Liputan6.com, Jakarta Hubungan yang sehat seharusnya dibangun atas dasar kepercayaan dan keterbukaan satu sama lain. Namun, tidak semua hubungan berjalan demikian.
Ketika salah satu pihak mulai merasa dikendalikan atau ditekan untuk melakukan hal-hal yang tidak diinginkan. Hal ini bisa menjadi sinyal awal bahwa hubungan tersebut sudah tidak sehat.
Perilaku tidak jujur, kasar secara emosional, atau tidak peduli terhadap perasaan pasangan merupakan tanda-tanda umum dari hubungan yang beracun atau toxic. Dalam situasi ini seseorang bisa merasa dirinya tidak dihargai.

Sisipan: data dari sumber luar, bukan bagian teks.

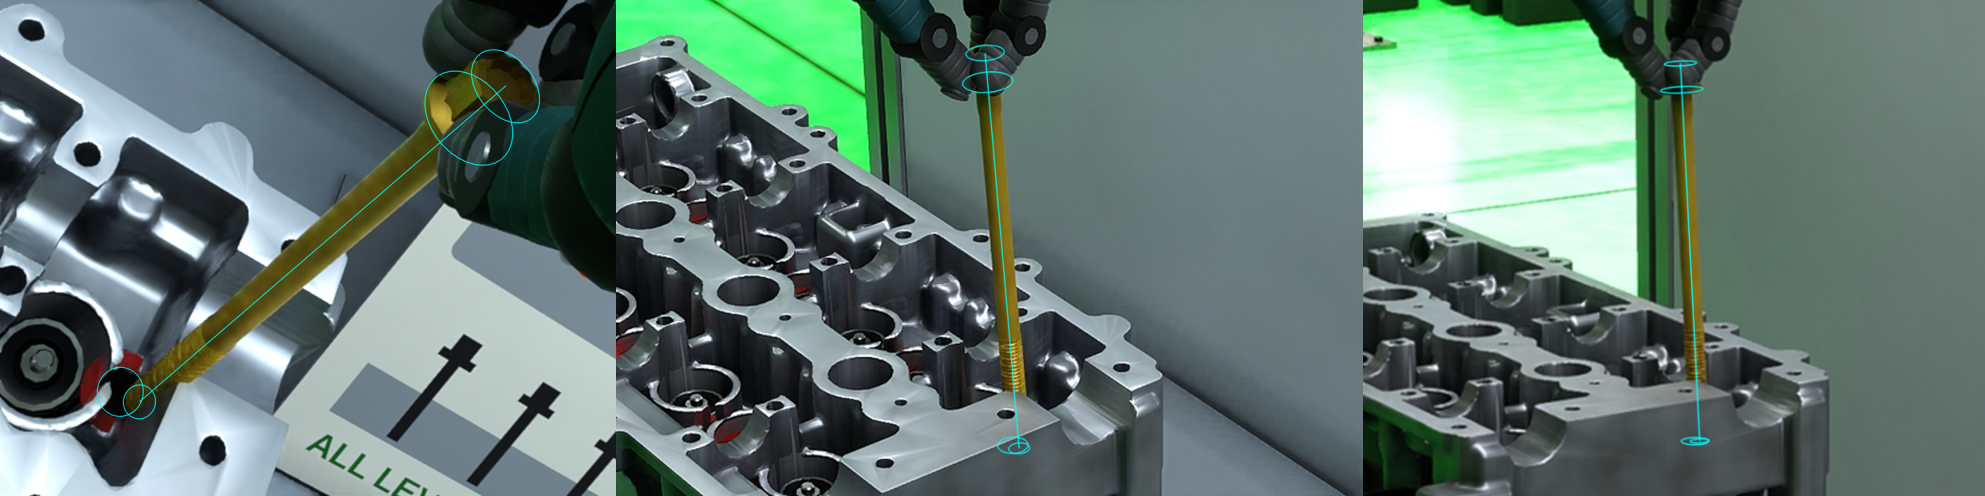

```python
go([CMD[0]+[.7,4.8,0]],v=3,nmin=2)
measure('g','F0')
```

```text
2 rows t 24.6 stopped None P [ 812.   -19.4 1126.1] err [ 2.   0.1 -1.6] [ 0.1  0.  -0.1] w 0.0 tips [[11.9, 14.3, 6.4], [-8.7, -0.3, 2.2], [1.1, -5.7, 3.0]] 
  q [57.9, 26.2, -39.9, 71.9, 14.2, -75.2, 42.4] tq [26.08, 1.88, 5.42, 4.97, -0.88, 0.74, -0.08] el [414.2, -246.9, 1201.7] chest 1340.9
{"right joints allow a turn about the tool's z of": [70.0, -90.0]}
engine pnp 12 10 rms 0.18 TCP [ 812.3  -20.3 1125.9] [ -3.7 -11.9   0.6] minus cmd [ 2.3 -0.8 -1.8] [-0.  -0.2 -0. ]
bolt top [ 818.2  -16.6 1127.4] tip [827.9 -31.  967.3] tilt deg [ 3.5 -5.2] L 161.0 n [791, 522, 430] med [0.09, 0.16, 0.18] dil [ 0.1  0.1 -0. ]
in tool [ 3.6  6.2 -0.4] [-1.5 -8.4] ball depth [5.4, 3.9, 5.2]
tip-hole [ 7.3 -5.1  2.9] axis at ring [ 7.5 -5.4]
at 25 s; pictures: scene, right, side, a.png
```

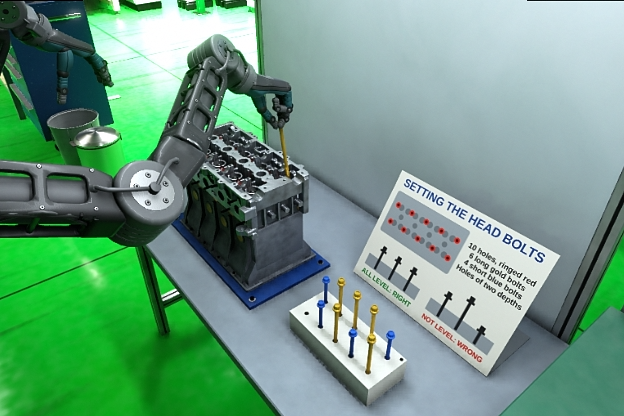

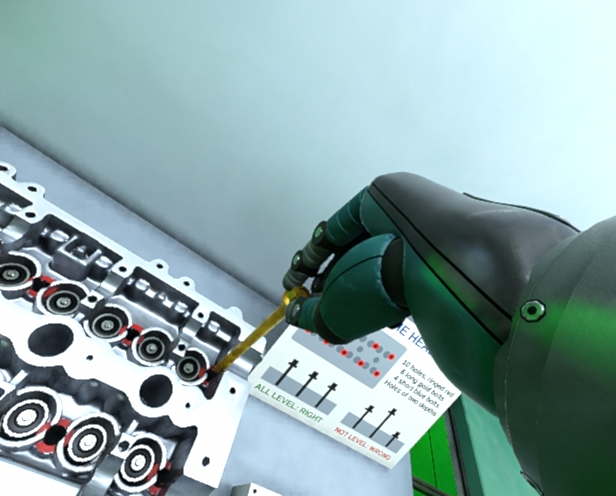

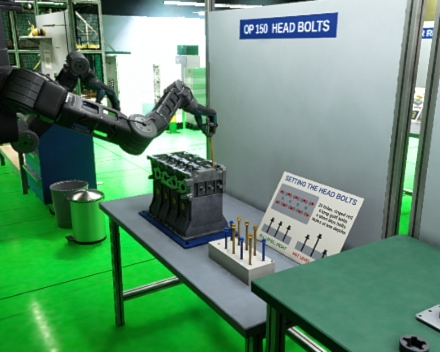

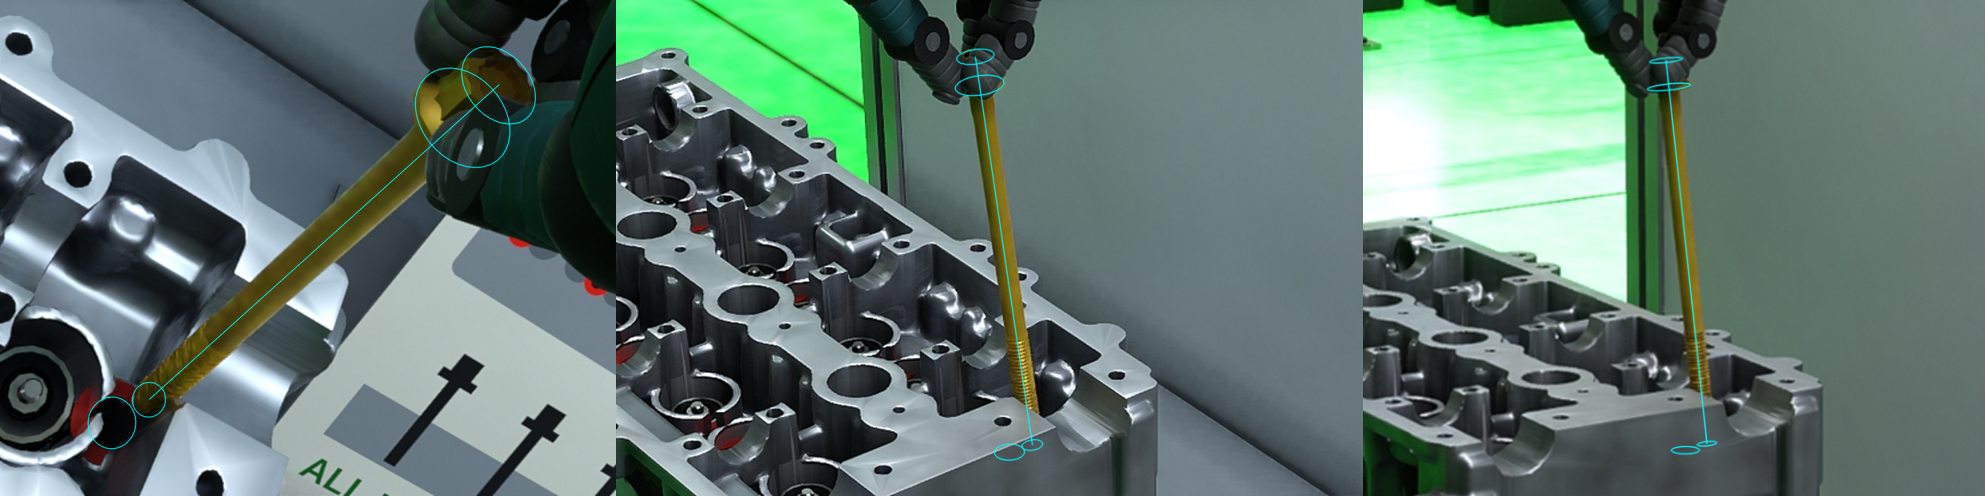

Dilansir dari Medical News Today, berikut penjelasan secara detail tentang ciri hubungan toxic, perbedaannya dengan hubungan abusif, serta dampak emosional dan fisik yang bisa terjadi jika terus bertahan di dalamnya.
Hubungan disebut toxic ketika satu pihak mulai memiliki kontrol lebih besar dibanding pasangannya. Individu tersebut bisa mulai menunjukkan beberapa perilaku negatif, diantaranya:
- tidak jujur
- memaksa pasangannya untuk berhubungan seksual
- tidak mempertimbangkan perasaan pasangan
- menolak bertanggung jawab atas tindakan sendiri
- tidak berkomunikasi dengan baik
- mencoba mengambil keputusan secara sepihak.
Perbedaan Hubungan Toxic dan Abusif
Hubungan bisa menjadi toxic jika tidak lagi terasa setara. Seseorang mungkin merasa pasangannya mengambil banyak keputusan tanpa berdiskusi atau bersikap tidak jujur dan tidak peduli.
Bila situasi ini memburuk, hubungan bisa berubah menjadi abusif, yaitu ketika salah satu pihak benar-benar kehilangan rasa aman.
Contohnya adalah pasangan yang memaksa seseorang hanya menghabiskan waktu dengannya, melakukan manipulasi, menyalahkan secara sepihak, mengintimidasi, dan sering menuduh tanpa dasar.
Semua ciri tersebut menunjukkan bahwa dinamika kekuasaan telah berubah dan bisa membahayakan secara emosional maupun fisik. Mengenali perbedaannya penting untuk menentukan langkah penanganan yang tepat.
Ciri-Ciri Hubungan Sudah Tidak Sehat
Ada berbagai tanda yang bisa dikenali ketika hubungan berubah menjadi toxic. Salah satu yang paling umum adalah tidak adanya dukungan emosional. Seseorang mungkin merasa kebutuhannya diabaikan dan pasangan hanya fokus pada dirinya sendiri.
Kecemburuan berlebihan juga bisa menjadi pertanda. Pasangan mungkin mulai mempertanyakan ke mana seseorang pergi, siapa yang ditemui, hingga membatasi ruang gerak sosial. Komunikasi pun berubah menjadi tidak sehat, bukan lagi terbuka dan saling menghargai.
Rasa dendam dan kemarahan yang tak terselesaikan juga bisa menumpuk. Jika seseorang merasa marah terus-menerus namun tidak bisa mengekspresikannya secara sehat ini dapat memperburuk hubungan. Perilaku mengendalikan, seperti mengatur pakaian, aktivitas, atau pertemanan, termasuk dalam kategori toxic.
Tanda lainnya termasuk berbohong, meremehkan, dan tidak peduli terhadap kebutuhan pasangan. Semua pola ini menandakan hubungan yang tidak sehat dan tidak layak dipertahankan.
Dampak dan Cara Mengatasi Hubungan Toxic
Hubungan toxic bisa berdampak besar pada kesehatan mental. Seseorang bisa mengalami berbagai gangguan kesehatan mental, seperti:
- depresi
- gangguan kecemasan
- insomnia
- post-traumatic stress disorder (PTSD)
- rasa terisolasi
Jika seseorang merasa berada dalam hubungan toxic, langkah pertama adalah berbicara dengan orang terpercaya, seperti teman, keluarga, guru, rekan kerja, atau konselor. Dukungan emosional dari lingkungan sekitar bisa menjadi kekuatan awal untuk keluar dari situasi sulit.
Bila ingin mengakhiri hubungan, penting untuk merancang rencana secara matang. Misalnya, kamu bisa menemukan tempat aman untuk tinggal, memblokir pasangan di media sosial, memutus semua kontak, hingga menulis jurnal untuk mengingatkan hal baik tentang diri sendiri.
Yang terpenting, setiap orang berhak merasa aman dan dihargai dalam sebuah hubungan. Bila hal itu tidak lagi ada, maka meninggalkan hubungan tersebut adalah tindakan keberanian bukan kegagalan.